You must have come across the term Cost Of Goods Sold or simply called COGS when you meet your accountant or at a corporate meeting.
If you’ve wondered ever what is it and why is it so much important then this article is for you.
Let’s first understand the term Cost of Goods Sold.
Cost of Goods Sold (COGS) is a direct cost of the production of the goods or products sold by a company. This amount includes the additional material charges as well which are used for the delivery and packaging of the goods.
However, it excludes indirect costs such as sales & marketing.
The primary motive of starting any business is to earn a profit. A business person can earn profit only when he knows his exact expenses and incomes by selling his/her goods.
Cost of Goods Sold gives the idea to a business person about his expenditure in procuring the material he wants to sell. Therefore, it becomes an important part of his finances. Here are some of the benefits of knowing Cost Of Goods Sold (COGS).

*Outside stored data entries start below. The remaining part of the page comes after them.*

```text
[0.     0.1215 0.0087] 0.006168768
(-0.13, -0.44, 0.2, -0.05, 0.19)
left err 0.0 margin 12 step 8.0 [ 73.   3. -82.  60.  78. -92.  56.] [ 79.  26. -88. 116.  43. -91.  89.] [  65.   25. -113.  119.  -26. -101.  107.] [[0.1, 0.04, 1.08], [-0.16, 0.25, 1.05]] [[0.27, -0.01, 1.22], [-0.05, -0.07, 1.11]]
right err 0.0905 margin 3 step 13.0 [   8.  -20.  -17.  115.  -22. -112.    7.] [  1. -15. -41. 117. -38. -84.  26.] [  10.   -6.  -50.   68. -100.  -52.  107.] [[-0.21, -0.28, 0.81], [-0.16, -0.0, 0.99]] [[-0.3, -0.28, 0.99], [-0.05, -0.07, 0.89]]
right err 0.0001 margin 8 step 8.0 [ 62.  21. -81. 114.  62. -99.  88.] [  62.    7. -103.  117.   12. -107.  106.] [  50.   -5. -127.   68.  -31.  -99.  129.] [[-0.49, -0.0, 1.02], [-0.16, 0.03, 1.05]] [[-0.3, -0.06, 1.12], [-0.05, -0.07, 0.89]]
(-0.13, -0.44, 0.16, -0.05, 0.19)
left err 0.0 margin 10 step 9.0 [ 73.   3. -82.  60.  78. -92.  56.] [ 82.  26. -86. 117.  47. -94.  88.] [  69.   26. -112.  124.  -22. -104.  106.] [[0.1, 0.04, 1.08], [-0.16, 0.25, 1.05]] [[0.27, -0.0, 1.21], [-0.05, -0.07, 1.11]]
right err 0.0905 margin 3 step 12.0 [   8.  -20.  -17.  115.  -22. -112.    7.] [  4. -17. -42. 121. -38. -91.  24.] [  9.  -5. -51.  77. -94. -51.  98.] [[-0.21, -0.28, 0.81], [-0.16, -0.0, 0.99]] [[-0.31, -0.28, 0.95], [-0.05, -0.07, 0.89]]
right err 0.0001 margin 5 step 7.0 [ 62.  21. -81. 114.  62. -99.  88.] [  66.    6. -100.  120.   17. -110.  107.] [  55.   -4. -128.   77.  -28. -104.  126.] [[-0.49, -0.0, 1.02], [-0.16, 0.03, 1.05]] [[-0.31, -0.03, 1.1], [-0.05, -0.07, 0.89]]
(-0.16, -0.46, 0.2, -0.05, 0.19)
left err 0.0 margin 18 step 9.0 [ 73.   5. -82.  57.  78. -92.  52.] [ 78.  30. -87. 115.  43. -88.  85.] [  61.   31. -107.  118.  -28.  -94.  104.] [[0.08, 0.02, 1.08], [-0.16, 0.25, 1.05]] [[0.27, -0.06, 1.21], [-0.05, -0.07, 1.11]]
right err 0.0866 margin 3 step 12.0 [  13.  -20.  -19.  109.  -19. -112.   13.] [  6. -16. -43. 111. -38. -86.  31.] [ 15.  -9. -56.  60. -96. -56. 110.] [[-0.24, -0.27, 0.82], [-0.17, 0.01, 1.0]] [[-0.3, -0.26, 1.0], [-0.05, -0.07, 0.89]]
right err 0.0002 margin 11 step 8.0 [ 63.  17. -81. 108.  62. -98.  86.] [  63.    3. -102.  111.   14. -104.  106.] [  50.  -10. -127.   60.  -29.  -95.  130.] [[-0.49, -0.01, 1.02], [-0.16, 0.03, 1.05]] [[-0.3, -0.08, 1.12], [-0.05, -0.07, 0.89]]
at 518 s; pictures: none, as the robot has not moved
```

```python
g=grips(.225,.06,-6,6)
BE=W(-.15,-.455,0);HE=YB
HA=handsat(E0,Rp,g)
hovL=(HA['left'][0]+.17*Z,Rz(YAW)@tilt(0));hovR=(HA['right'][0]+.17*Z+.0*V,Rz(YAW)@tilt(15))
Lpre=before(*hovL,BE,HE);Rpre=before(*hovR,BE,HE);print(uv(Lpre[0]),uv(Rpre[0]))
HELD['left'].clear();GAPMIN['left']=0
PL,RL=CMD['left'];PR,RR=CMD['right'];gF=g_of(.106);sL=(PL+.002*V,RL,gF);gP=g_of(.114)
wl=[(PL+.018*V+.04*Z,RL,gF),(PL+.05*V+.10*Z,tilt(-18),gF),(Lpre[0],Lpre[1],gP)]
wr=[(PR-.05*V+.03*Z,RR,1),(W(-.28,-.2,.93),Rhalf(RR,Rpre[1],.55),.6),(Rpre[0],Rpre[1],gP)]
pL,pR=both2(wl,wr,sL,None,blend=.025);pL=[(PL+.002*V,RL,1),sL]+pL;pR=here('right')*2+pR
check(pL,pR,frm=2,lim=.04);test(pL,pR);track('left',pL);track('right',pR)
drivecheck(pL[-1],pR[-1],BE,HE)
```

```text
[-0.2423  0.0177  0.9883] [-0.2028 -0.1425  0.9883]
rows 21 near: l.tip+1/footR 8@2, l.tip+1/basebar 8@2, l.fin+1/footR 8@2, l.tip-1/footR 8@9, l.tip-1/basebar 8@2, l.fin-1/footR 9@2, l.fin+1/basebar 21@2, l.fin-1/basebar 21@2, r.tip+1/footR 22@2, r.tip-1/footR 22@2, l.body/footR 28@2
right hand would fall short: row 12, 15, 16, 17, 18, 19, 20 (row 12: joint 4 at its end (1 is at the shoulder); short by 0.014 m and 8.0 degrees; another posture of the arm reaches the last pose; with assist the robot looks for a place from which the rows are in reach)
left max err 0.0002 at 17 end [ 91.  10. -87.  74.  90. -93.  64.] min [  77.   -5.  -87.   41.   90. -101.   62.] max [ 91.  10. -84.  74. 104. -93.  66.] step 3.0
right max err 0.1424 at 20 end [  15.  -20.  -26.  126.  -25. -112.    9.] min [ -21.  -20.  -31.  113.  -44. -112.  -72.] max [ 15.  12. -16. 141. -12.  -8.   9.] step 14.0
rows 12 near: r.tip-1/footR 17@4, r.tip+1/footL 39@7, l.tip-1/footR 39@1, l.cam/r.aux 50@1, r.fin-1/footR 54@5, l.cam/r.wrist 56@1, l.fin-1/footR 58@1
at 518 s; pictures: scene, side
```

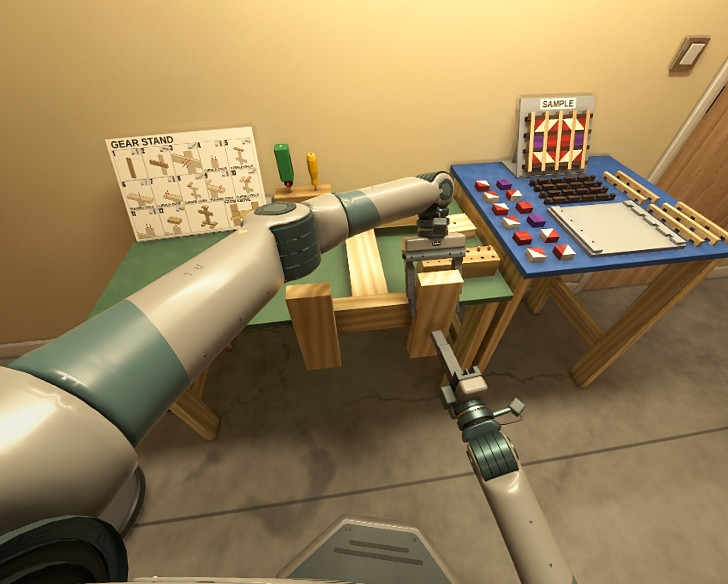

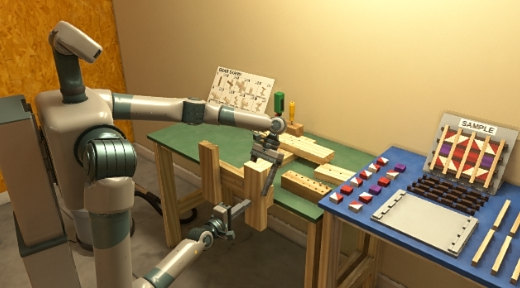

Now that you know the importance of calculating the COGS, let’s learn how to calculate COGS using a formula.
So, without wasting any more time, here’s the Cost of Goods Sold formula:
COGS = Beginning Inventory + Purchases made during the period – Ending Inventory
The cost of goods sold equation, although being a bit strange, certainly makes sense.
To calculate the overall annual spendings, you will always have to start from the beginning inventory. There are chances that some new items were introduced in the beginning inventory, so a new inventory that is purchased is added to the old one. Now, as we are to calculate how much of the inventory was sold, subtract the ending inventory.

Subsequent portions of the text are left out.